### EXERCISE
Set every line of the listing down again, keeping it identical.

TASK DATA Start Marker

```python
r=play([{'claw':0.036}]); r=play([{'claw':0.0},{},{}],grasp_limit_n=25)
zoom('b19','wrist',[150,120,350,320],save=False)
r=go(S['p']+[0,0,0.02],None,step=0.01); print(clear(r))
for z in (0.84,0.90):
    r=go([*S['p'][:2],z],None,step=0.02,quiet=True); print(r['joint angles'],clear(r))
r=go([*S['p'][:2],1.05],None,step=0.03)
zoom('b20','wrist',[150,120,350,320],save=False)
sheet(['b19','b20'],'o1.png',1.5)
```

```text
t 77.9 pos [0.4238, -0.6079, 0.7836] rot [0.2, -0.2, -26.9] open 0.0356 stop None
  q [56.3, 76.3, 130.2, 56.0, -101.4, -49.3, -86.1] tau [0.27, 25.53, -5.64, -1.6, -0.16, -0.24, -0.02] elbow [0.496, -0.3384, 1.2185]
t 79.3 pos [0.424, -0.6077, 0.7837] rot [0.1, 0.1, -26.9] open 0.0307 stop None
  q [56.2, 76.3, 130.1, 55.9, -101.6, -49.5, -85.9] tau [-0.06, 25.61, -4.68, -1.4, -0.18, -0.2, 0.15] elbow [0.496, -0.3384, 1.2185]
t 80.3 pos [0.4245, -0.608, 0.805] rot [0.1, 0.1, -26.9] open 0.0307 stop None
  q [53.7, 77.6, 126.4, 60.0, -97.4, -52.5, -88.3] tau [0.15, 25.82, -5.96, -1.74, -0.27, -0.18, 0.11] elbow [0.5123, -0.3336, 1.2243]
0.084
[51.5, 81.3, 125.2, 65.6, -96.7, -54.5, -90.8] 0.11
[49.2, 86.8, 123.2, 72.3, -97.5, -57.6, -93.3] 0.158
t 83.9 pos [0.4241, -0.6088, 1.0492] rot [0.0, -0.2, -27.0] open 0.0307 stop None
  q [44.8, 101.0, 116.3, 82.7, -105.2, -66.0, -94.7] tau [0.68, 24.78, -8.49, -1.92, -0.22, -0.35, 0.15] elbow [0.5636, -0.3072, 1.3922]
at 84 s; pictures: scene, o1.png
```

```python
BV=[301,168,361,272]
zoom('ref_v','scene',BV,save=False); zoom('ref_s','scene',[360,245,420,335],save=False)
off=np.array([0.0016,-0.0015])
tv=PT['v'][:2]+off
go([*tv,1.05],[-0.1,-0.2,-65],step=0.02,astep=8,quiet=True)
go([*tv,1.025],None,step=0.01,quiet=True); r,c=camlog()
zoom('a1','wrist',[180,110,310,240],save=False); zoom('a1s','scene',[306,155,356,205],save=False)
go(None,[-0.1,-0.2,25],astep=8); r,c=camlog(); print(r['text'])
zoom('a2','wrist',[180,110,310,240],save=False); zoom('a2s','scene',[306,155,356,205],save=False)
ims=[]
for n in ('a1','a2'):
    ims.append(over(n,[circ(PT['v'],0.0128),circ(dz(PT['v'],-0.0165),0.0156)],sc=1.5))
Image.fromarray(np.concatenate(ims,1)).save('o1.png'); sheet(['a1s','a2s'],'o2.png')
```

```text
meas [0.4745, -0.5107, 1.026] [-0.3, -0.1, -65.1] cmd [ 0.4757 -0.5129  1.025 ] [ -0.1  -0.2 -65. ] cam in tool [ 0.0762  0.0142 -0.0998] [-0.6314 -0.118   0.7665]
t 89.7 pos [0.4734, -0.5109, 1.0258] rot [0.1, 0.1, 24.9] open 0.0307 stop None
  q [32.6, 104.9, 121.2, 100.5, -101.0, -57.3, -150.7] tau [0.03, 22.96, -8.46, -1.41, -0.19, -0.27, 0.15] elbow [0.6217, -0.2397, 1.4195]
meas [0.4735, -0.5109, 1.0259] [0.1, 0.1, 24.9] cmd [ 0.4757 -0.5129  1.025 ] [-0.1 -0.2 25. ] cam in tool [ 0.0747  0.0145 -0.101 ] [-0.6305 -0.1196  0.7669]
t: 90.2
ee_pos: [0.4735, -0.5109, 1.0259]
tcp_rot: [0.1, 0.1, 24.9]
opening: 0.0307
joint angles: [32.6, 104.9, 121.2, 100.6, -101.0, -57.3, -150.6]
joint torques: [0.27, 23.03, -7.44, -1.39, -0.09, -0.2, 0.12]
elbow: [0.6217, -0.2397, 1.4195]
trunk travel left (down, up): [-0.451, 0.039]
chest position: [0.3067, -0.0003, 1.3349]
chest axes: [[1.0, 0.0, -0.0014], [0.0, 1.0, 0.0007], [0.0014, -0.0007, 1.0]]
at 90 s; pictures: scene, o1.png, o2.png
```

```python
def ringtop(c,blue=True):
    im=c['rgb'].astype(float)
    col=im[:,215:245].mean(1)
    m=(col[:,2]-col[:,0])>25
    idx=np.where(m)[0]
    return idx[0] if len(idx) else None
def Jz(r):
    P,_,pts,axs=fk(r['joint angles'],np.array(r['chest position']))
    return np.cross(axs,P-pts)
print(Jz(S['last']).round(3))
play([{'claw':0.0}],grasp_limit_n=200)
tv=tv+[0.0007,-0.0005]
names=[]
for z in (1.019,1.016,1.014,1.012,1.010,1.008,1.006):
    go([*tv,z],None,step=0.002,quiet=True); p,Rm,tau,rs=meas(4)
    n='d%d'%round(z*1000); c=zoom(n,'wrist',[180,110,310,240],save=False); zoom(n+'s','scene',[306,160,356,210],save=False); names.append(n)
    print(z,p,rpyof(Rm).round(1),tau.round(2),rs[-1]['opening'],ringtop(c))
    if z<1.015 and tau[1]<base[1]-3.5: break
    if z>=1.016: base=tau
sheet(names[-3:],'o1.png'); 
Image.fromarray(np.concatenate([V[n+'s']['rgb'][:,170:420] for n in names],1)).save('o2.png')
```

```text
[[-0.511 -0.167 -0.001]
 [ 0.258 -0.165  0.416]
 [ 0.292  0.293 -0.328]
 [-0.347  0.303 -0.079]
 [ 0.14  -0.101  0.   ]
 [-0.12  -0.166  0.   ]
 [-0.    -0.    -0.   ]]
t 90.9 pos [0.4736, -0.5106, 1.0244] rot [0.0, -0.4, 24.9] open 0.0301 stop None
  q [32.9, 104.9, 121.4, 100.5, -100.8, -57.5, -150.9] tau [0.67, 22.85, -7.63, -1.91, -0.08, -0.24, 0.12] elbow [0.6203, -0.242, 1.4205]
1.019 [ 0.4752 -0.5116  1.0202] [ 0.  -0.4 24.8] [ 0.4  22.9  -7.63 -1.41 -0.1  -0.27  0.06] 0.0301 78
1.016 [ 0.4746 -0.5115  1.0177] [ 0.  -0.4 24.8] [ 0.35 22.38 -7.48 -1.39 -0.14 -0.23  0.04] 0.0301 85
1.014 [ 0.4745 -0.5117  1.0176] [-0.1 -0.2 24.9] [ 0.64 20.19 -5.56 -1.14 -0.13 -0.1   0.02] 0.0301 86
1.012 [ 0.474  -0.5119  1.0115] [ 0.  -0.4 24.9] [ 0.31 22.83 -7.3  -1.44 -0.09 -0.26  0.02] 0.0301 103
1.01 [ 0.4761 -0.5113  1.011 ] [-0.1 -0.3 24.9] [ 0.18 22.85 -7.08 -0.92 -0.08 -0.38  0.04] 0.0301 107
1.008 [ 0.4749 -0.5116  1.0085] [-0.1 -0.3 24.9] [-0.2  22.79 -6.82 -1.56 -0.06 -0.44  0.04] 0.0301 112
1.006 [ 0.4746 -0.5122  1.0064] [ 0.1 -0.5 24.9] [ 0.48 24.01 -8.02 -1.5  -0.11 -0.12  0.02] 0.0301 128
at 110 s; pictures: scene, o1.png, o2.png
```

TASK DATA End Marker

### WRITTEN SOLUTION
```python
r=play([{'claw':0.036}]); r=play([{'claw':0.0},{},{}],grasp_limit_n=25)
zoom('b19','wrist',[150,120,350,320],save=False)
r=go(S['p']+[0,0,0.02],None,step=0.01); print(clear(r))
for z in (0.84,0.90):
    r=go([*S['p'][:2],z],None,step=0.02,quiet=True); print(r['joint angles'],clear(r))
r=go([*S['p'][:2],1.05],None,step=0.03)
zoom('b20','wrist',[150,120,350,320],save=False)
sheet(['b19','b20'],'o1.png',1.5)
```

```text
t 77.9 pos [0.4238, -0.6079, 0.7836] rot [0.2, -0.2, -26.9] open 0.0356 stop None
  q [56.3, 76.3, 130.2, 56.0, -101.4, -49.3, -86.1] tau [0.27, 25.53, -5.64, -1.6, -0.16, -0.24, -0.02] elbow [0.496, -0.3384, 1.2185]
t 79.3 pos [0.424, -0.6077, 0.7837] rot [0.1, 0.1, -26.9] open 0.0307 stop None
  q [56.2, 76.3, 130.1, 55.9, -101.6, -49.5, -85.9] tau [-0.06, 25.61, -4.68, -1.4, -0.18, -0.2, 0.15] elbow [0.496, -0.3384, 1.2185]
t 80.3 pos [0.4245, -0.608, 0.805] rot [0.1, 0.1, -26.9] open 0.0307 stop None
  q [53.7, 77.6, 126.4, 60.0, -97.4, -52.5, -88.3] tau [0.15, 25.82, -5.96, -1.74, -0.27, -0.18, 0.11] elbow [0.5123, -0.3336, 1.2243]
0.084
[51.5, 81.3, 125.2, 65.6, -96.7, -54.5, -90.8] 0.11
[49.2, 86.8, 123.2, 72.3, -97.5, -57.6, -93.3] 0.158
t 83.9 pos [0.4241, -0.6088, 1.0492] rot [0.0, -0.2, -27.0] open 0.0307 stop None
  q [44.8, 101.0, 116.3, 82.7, -105.2, -66.0, -94.7] tau [0.68, 24.78, -8.49, -1.92, -0.22, -0.35, 0.15] elbow [0.5636, -0.3072, 1.3922]
at 84 s; pictures: scene, o1.png
```

```python
BV=[301,168,361,272]
zoom('ref_v','scene',BV,save=False); zoom('ref_s','scene',[360,245,420,335],save=False)
off=np.array([0.0016,-0.0015])
tv=PT['v'][:2]+off
go([*tv,1.05],[-0.1,-0.2,-65],step=0.02,astep=8,quiet=True)
go([*tv,1.025],None,step=0.01,quiet=True); r,c=camlog()
zoom('a1','wrist',[180,110,310,240],save=False); zoom('a1s','scene',[306,155,356,205],save=False)
go(None,[-0.1,-0.2,25],astep=8); r,c=camlog(); print(r['text'])
zoom('a2','wrist',[180,110,310,240],save=False); zoom('a2s','scene',[306,155,356,205],save=False)
ims=[]
for n in ('a1','a2'):
    ims.append(over(n,[circ(PT['v'],0.0128),circ(dz(PT['v'],-0.0165),0.0156)],sc=1.5))
Image.fromarray(np.concatenate(ims,1)).save('o1.png'); sheet(['a1s','a2s'],'o2.png')
```

```text
meas [0.4745, -0.5107, 1.026] [-0.3, -0.1, -65.1] cmd [ 0.4757 -0.5129  1.025 ] [ -0.1  -0.2 -65. ] cam in tool [ 0.0762  0.0142 -0.0998] [-0.6314 -0.118   0.7665]
t 89.7 pos [0.4734, -0.5109, 1.0258] rot [0.1, 0.1, 24.9] open 0.0307 stop None
  q [32.6, 104.9, 121.2, 100.5, -101.0, -57.3, -150.7] tau [0.03, 22.96, -8.46, -1.41, -0.19, -0.27, 0.15] elbow [0.6217, -0.2397, 1.4195]
meas [0.4735, -0.5109, 1.0259] [0.1, 0.1, 24.9] cmd [ 0.4757 -0.5129  1.025 ] [-0.1 -0.2 25. ] cam in tool [ 0.0747  0.0145 -0.101 ] [-0.6305 -0.1196  0.7669]
t: 90.2
ee_pos: [0.4735, -0.5109, 1.0259]
tcp_rot: [0.1, 0.1, 24.9]
opening: 0.0307
joint angles: [32.6, 104.9, 121.2, 100.6, -101.0, -57.3, -150.6]
joint torques: [0.27, 23.03, -7.44, -1.39, -0.09, -0.2, 0.12]
elbow: [0.6217, -0.2397, 1.4195]
trunk travel left (down, up): [-0.451, 0.039]
chest position: [0.3067, -0.0003, 1.3349]
chest axes: [[1.0, 0.0, -0.0014], [0.0, 1.0, 0.0007], [0.0014, -0.0007, 1.0]]
at 90 s; pictures: scene, o1.png, o2.png
```

```python
def ringtop(c,blue=True):
    im=c['rgb'].astype(float)
    col=im[:,215:245].mean(1)
    m=(col[:,2]-col[:,0])>25
    idx=np.where(m)[0]
    return idx[0] if len(idx) else None
def Jz(r):
    P,_,pts,axs=fk(r['joint angles'],np.array(r['chest position']))
    return np.cross(axs,P-pts)
print(Jz(S['last']).round(3))
play([{'claw':0.0}],grasp_limit_n=200)
tv=tv+[0.0007,-0.0005]
names=[]
for z in (1.019,1.016,1.014,1.012,1.010,1.008,1.006):
    go([*tv,z],None,step=0.002,quiet=True); p,Rm,tau,rs=meas(4)
    n='d%d'%round(z*1000); c=zoom(n,'wrist',[180,110,310,240],save=False); zoom(n+'s','scene',[306,160,356,210],save=False); names.append(n)
    print(z,p,rpyof(Rm).round(1),tau.round(2),rs[-1]['opening'],ringtop(c))
    if z<1.015 and tau[1]<base[1]-3.5: break
    if z>=1.016: base=tau
sheet(names[-3:],'o1.png'); 
Image.fromarray(np.concatenate([V[n+'s']['rgb'][:,170:420] for n in names],1)).save('o2.png')
```

```text
[[-0.511 -0.167 -0.001]
 [ 0.258 -0.165  0.416]
 [ 0.292  0.293 -0.328]
 [-0.347  0.303 -0.079]
 [ 0.14  -0.101  0.   ]
 [-0.12  -0.166  0.   ]
 [-0.    -0.    -0.   ]]
t 90.9 pos [0.4736, -0.5106, 1.0244] rot [0.0, -0.4, 24.9] open 0.0301 stop None
  q [32.9, 104.9, 121.4, 100.5, -100.8, -57.5, -150.9] tau [0.67, 22.85, -7.63, -1.91, -0.08, -0.24, 0.12] elbow [0.6203, -0.242, 1.4205]
1.019 [ 0.4752 -0.5116  1.0202] [ 0.  -0.4 24.8] [ 0.4  22.9  -7.63 -1.41 -0.1  -0.27  0.06] 0.0301 78
1.016 [ 0.4746 -0.5115  1.0177] [ 0.  -0.4 24.8] [ 0.35 22.38 -7.48 -1.39 -0.14 -0.23  0.04] 0.0301 85
1.014 [ 0.4745 -0.5117  1.0176] [-0.1 -0.2 24.9] [ 0.64 20.19 -5.56 -1.14 -0.13 -0.1   0.02] 0.0301 86
1.012 [ 0.474  -0.5119  1.0115] [ 0.  -0.4 24.9] [ 0.31 22.83 -7.3  -1.44 -0.09 -0.26  0.02] 0.0301 103
1.01 [ 0.4761 -0.5113  1.011 ] [-0.1 -0.3 24.9] [ 0.18 22.85 -7.08 -0.92 -0.08 -0.38  0.04] 0.0301 107
1.008 [ 0.4749 -0.5116  1.0085] [-0.1 -0.3 24.9] [-0.2  22.79 -6.82 -1.56 -0.06 -0.44  0.04] 0.0301 112
1.006 [ 0.4746 -0.5122  1.0064] [ 0.1 -0.5 24.9] [ 0.48 24.01 -8.02 -1.5  -0.11 -0.12  0.02] 0.0301 128
at 110 s; pictures: scene, o1.png, o2.png
```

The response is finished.